Não gosto nem desgosto. Se concordo com as decisões que estão a ser tomadas, digo. E já o disse várias vezes. Se não concordo também tenho de dizer. No início, o Sr. ministro Adalberto Campos Fernandes ficava aborrecido porque fazíamos denúncias. Pedia que lhe disséssemos primeiro. E fazíamos isso, o problema é que depois nada acontecia. Tínhamos audiências, falávamos por telefone, emails. Muitas vezes sentia que reportava coisas e não havia capacidade para as resolver. Presumo que não fosse falta de vontade. Isso obrigava-nos a denunciar a situação publicamente.

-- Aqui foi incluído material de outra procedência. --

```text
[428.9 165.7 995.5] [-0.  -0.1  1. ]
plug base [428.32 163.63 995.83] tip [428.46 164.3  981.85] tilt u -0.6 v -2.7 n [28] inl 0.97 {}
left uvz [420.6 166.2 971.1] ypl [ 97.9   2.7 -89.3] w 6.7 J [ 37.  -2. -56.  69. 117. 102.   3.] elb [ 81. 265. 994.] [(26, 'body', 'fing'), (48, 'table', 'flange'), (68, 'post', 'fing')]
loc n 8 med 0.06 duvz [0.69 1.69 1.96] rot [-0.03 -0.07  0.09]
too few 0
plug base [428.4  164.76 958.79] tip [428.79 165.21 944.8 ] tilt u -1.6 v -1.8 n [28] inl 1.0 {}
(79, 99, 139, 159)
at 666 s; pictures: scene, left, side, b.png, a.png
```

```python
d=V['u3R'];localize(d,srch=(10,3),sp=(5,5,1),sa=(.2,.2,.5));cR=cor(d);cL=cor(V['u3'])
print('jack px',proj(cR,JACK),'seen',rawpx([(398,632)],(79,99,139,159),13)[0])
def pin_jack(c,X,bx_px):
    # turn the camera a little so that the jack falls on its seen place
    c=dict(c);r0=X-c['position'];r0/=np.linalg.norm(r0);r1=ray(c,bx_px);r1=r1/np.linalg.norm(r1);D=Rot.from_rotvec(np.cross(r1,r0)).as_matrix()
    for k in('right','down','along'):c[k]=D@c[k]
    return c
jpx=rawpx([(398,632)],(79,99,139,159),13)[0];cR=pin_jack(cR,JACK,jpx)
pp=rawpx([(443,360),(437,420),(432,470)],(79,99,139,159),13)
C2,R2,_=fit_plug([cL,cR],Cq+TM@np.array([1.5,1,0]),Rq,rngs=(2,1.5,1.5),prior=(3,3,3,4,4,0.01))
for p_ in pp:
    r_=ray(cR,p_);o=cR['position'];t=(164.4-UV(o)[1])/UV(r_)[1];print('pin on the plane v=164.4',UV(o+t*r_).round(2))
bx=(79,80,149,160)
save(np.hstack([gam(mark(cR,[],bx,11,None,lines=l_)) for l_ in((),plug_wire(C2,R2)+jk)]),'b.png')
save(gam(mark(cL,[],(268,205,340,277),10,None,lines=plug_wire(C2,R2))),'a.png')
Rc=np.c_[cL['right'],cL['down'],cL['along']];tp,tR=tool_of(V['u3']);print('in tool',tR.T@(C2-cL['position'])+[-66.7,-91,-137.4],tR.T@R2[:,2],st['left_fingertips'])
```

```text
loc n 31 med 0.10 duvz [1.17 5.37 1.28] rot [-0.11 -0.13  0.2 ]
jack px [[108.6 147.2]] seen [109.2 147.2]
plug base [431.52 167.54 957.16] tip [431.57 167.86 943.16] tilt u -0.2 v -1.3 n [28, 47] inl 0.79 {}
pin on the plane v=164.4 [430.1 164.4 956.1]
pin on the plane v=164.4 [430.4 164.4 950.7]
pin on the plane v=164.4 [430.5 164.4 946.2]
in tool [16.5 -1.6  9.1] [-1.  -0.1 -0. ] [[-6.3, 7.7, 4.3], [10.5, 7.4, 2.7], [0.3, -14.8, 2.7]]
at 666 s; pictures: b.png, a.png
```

A pressão pública e política ajuda a resolver a questão, veja-se o caso da Pediatria de São João.
Sabia das péssimas condições daquele serviço?
Sabíamos. Tanto que tínhamos feito um relatório das visitas – onde estava incluída a Pediatria de São João – e entregámo-lo ao ministro e ao Conselho de Administração do São João. Está escrito. Foi um ofício que saiu daqui no ano passado, antes do Verão. Mas as pessoas deviam ter tido a coragem de dizer o que se estava a passar.
Depois da greve nacional a 22 e 23 de Março, quais são os maiores problemas da classe?
Ontem [18 de Abril] recebi aqui o dr. Rui Rio. Disse-lhe que trabalhava há quase 21 anos; que era especialista; que o meu ordenado-base são 1.256 euros ilíquidos (cerca de 1.000 euros líquidos); que um enfermeiro recém-licenciado recebia 1.201 euros de base; que estava congelada nas progressões desde 2005 e que desde 2009 tinham acabado com a carreira. Ele não queria acreditar. É uma profissão de risco, de desgaste rápido, com uma componente cívica e emocional muito forte. Não há progressões, não há categorias. Acho que as pessoas não têm noção disto. Os enfermeiros são os que estão pior. Porque é que há profissionais de saúde que ganham como base 1.600 euros ilíquidos e são tão licenciados como nós (farmacêuticos, por exemplo)? Tem a ver com a questão sociológica de que falávamos há pouco. Por causa daquilo que fazemos todos os dias, fomos sempre os que menos nos queixámos. Só que já não dá.
Já sofreu burnout, como tantos outros enfermeiros?
Não. Os momentos mais difíceis foram nos processos disciplinares que tive, por querer fazer as coisas correctamente. Tive três: dois porque denunciei o mau funcionamento da empresa gestora da Saúde 24, onde era supervisora; o terceiro foi da ARS de Lisboa e Vale do Tejo, com o ex-presidente Luís Cunha Ribeiro. Denunciei no conselho nacional do PSD que ele vivia numa casa paga pela Octapharma, sendo presidente da ARS, o que no meu entender era incompatível. Logo a seguir recebi um processo disciplinar sobre as semanas em que estive a fazer um estudo sobre vacinação, para o qual estava autorizada pela directora. Defendi-me, apresentei as provas e o resultado foi o mesmo: suspensão de 30 dias. Mas não fez diferença. Acredito que se temos razão ela aparece sempre.